Le constructeur automobile Renault a été renvoyé devant le tribunal correctionnel de Paris pour tromperie aggravée dans le cadre de l'affaire du Dieselgate. La décision, prise par les juges d'instruction, vise l'entreprise et son ancien directeur général, Carlos Ghosn, pour avoir mis en vente des véhicules équipés de logiciels frauduleux destinés à fausser les tests antipollution. Selon les informations judiciaires, Renault conteste fermement ces accusations et annonce son intention de défendre son innocence lors de l'audience.

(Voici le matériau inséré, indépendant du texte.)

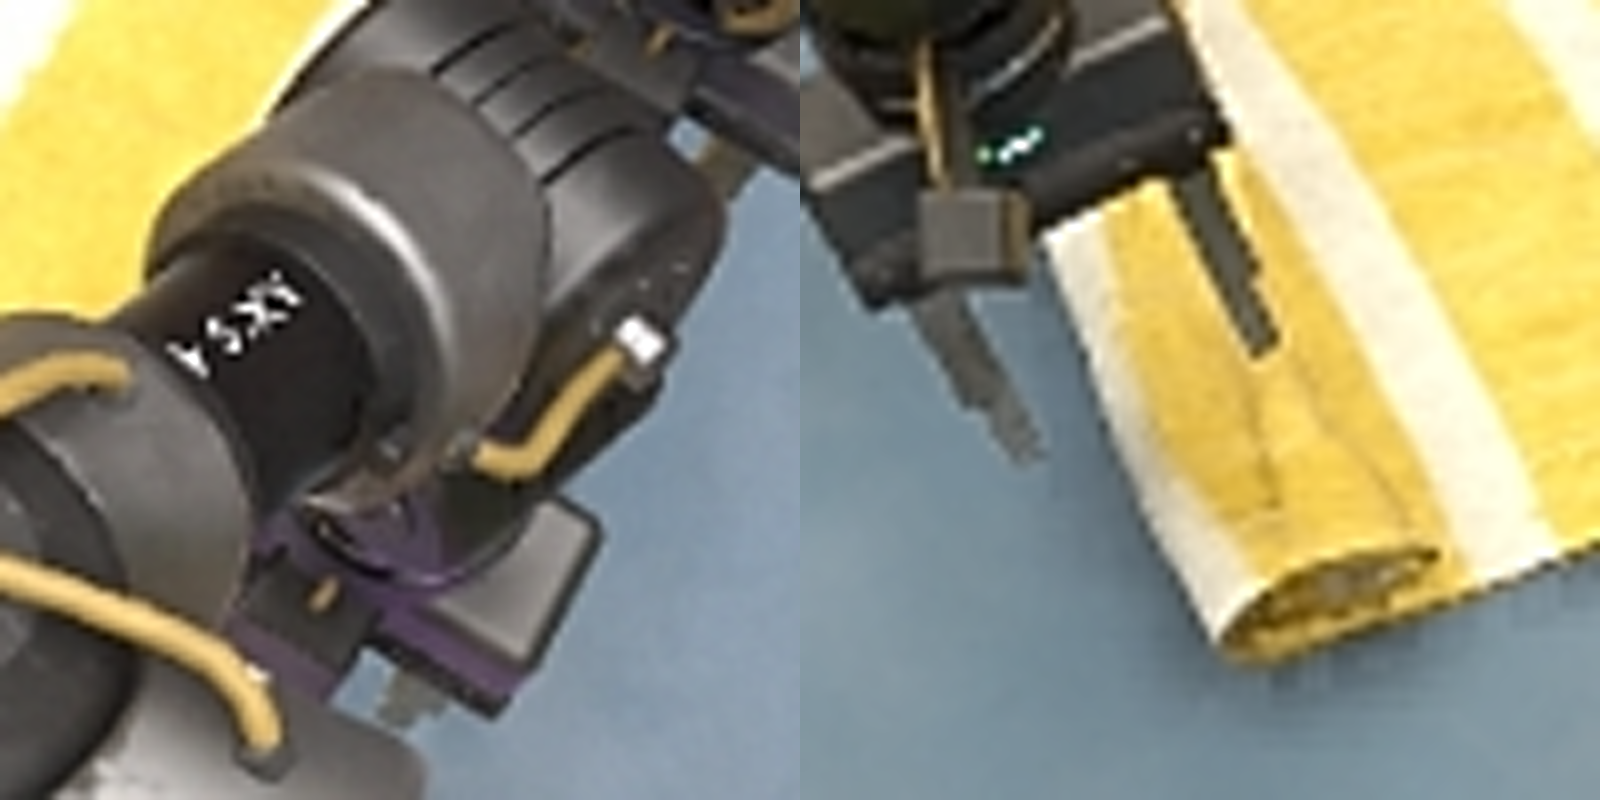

Chronologie du scandale et mise en cause
L'affaire remonte à 2015, lorsqu'il a été découvert que plusieurs constructeurs automobiles, dont Renault, avaient installé des logiciels capables de détecter les cycles d'homologation et de réduire les émissions d'oxydes d'azote (NOx) uniquement lors des tests. En conditions réelles, les véhicules émettaient jusqu'à 25 fois les limites légales, selon les enquêtes menées par la Commission européenne. Renault a toujours nié toute tricherie, affirmant que ses systèmes respectaient la réglementation.
Les charges retenues et les implications juridiques
Le renvoi en correctionnelle pour tromperie aggravée expose Renault à une amende pouvant atteindre 10 % de son chiffre d'affaires annuel. Dans un communiqué, le groupe a déclaré : « Renault conteste toute fraude et se prépare à démontrer la conformité de ses véhicules devant le tribunal. » L'audience devrait se tenir dans les mois à venir, probablement en 2024.
Réactions et impacts sur le marché
Cette annonce a provoqué une réaction mitigée : les associations de consommateurs, comme UFC-Que Choisir, saluent une avancée judiciaire, tandis que les actionnaires s'inquiètent des conséquences financières. L'action Renault a chuté de 2,5 % à la Bourse de Paris après la publication de la nouvelle. Par ailleurs, Carlos Ghosn, qui réside actuellement au Liban après sa fuite du Japon, devrait être jugé par contumace.
Contexte plus large du Dieselgate
Le scandale du Dieselgate a déjà coûté des milliards d'euros à Volkswagen et à d'autres constructeurs. En France, Peugeot a été mis en examen en 2022 pour des faits similaires. Selon une estimation du ministère de la Transition écologique, les dépassements d'émissions liés aux logiciels frauduleux auraient causé environ 10 000 décès prématurés en Europe chaque année.
Position de Renault et défense
Renault maintient que ses moteurs diesel répondaient aux normes en vigueur à l'époque des faits. L'entreprise a investi 500 millions d'euros dans la recherche pour améliorer les performances environnementales de ses véhicules. « Nous avons toujours agi en toute transparence avec les autorités », a déclaré un porte-parole du groupe. La bataille judiciaire s'annonce longue, mais Renault se dit confiant dans sa capacité à prouver sa bonne foi.